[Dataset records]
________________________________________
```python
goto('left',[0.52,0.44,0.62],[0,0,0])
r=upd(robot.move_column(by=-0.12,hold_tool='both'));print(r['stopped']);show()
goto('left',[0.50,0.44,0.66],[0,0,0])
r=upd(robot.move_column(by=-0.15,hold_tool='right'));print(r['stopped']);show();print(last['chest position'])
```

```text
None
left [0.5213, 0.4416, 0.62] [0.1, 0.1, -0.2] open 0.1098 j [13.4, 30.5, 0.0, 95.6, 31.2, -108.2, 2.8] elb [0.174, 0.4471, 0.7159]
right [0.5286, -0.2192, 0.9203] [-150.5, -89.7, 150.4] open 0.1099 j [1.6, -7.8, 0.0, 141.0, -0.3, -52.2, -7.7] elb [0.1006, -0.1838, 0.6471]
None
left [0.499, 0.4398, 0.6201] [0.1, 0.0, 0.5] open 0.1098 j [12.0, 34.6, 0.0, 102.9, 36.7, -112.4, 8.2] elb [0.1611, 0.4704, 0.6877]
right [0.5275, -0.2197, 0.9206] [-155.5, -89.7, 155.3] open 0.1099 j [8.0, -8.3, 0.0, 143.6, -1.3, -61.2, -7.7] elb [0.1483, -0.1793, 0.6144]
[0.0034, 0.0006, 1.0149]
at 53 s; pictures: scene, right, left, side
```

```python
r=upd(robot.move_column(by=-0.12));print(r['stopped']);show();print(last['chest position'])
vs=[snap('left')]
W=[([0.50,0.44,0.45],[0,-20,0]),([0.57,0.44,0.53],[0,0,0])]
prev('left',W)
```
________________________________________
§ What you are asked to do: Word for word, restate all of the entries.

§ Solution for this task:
```python
goto('left',[0.52,0.44,0.62],[0,0,0])
r=upd(robot.move_column(by=-0.12,hold_tool='both'));print(r['stopped']);show()
goto('left',[0.50,0.44,0.66],[0,0,0])
r=upd(robot.move_column(by=-0.15,hold_tool='right'));print(r['stopped']);show();print(last['chest position'])
```

```text
None
left [0.5213, 0.4416, 0.62] [0.1, 0.1, -0.2] open 0.1098 j [13.4, 30.5, 0.0, 95.6, 31.2, -108.2, 2.8] elb [0.174, 0.4471, 0.7159]
right [0.5286, -0.2192, 0.9203] [-150.5, -89.7, 150.4] open 0.1099 j [1.6, -7.8, 0.0, 141.0, -0.3, -52.2, -7.7] elb [0.1006, -0.1838, 0.6471]
None
left [0.499, 0.4398, 0.6201] [0.1, 0.0, 0.5] open 0.1098 j [12.0, 34.6, 0.0, 102.9, 36.7, -112.4, 8.2] elb [0.1611, 0.4704, 0.6877]
right [0.5275, -0.2197, 0.9206] [-155.5, -89.7, 155.3] open 0.1099 j [8.0, -8.3, 0.0, 143.6, -1.3, -61.2, -7.7] elb [0.1483, -0.1793, 0.6144]
[0.0034, 0.0006, 1.0149]
at 53 s; pictures: scene, right, left, side
```

```python
r=upd(robot.move_column(by=-0.12));print(r['stopped']);show();print(last['chest position'])
vs=[snap('left')]
W=[([0.50,0.44,0.45],[0,-20,0]),([0.57,0.44,0.53],[0,0,0])]
prev('left',W)
```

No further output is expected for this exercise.